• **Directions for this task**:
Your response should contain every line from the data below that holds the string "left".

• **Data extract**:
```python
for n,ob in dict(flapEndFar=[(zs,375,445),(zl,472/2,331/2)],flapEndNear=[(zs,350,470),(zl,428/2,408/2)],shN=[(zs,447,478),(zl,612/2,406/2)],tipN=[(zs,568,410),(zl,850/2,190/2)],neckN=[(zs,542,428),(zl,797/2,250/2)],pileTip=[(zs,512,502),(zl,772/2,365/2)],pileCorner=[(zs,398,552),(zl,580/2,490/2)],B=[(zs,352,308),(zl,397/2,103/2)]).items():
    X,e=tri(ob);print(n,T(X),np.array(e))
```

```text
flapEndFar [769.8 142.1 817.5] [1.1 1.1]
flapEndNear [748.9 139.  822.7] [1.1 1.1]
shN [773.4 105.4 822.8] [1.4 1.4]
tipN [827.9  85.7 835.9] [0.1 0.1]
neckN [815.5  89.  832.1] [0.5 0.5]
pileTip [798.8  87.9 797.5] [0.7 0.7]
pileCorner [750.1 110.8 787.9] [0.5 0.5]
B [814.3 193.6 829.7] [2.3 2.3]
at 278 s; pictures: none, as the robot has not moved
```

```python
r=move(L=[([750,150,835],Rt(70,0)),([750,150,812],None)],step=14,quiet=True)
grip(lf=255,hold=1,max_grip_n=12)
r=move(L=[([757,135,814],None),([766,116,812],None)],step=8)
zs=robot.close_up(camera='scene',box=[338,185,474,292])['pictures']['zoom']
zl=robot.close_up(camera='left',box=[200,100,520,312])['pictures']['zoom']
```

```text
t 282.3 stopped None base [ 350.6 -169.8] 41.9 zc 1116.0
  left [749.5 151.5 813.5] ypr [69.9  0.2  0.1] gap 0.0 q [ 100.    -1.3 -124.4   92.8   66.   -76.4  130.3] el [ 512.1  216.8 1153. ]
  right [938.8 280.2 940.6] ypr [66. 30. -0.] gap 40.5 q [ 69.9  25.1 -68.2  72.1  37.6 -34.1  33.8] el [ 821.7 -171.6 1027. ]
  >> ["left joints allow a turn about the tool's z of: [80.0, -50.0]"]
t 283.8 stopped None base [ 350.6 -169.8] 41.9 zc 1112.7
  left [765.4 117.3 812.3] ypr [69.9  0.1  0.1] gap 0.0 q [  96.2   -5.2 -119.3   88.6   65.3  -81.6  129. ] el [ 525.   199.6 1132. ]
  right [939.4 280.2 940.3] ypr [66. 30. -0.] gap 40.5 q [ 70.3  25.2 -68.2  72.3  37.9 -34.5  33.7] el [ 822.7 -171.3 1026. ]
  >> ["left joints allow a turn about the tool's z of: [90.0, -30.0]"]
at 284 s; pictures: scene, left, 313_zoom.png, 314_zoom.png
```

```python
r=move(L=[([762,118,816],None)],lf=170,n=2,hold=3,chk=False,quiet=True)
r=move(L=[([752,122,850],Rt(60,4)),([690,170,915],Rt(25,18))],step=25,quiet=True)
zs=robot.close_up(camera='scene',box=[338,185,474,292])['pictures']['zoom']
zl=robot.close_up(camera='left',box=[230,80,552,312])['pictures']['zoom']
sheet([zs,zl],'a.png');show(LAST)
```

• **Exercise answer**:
zl=robot.close_up(camera='left',box=[200,100,520,312])['pictures']['zoom']
  left [749.5 151.5 813.5] ypr [69.9  0.2  0.1] gap 0.0 q [ 100.    -1.3 -124.4   92.8   66.   -76.4  130.3] el [ 512.1  216.8 1153. ]
  >> ["left joints allow a turn about the tool's z of: [80.0, -50.0]"]
  left [765.4 117.3 812.3] ypr [69.9  0.1  0.1] gap 0.0 q [  96.2   -5.2 -119.3   88.6   65.3  -81.6  129. ] el [ 525.   199.6 1132. ]
  >> ["left joints allow a turn about the tool's z of: [90.0, -30.0]"]
at 284 s; pictures: scene, left, 313_zoom.png, 314_zoom.png
zl=robot.close_up(camera='left',box=[230,80,552,312])['pictures']['zoom']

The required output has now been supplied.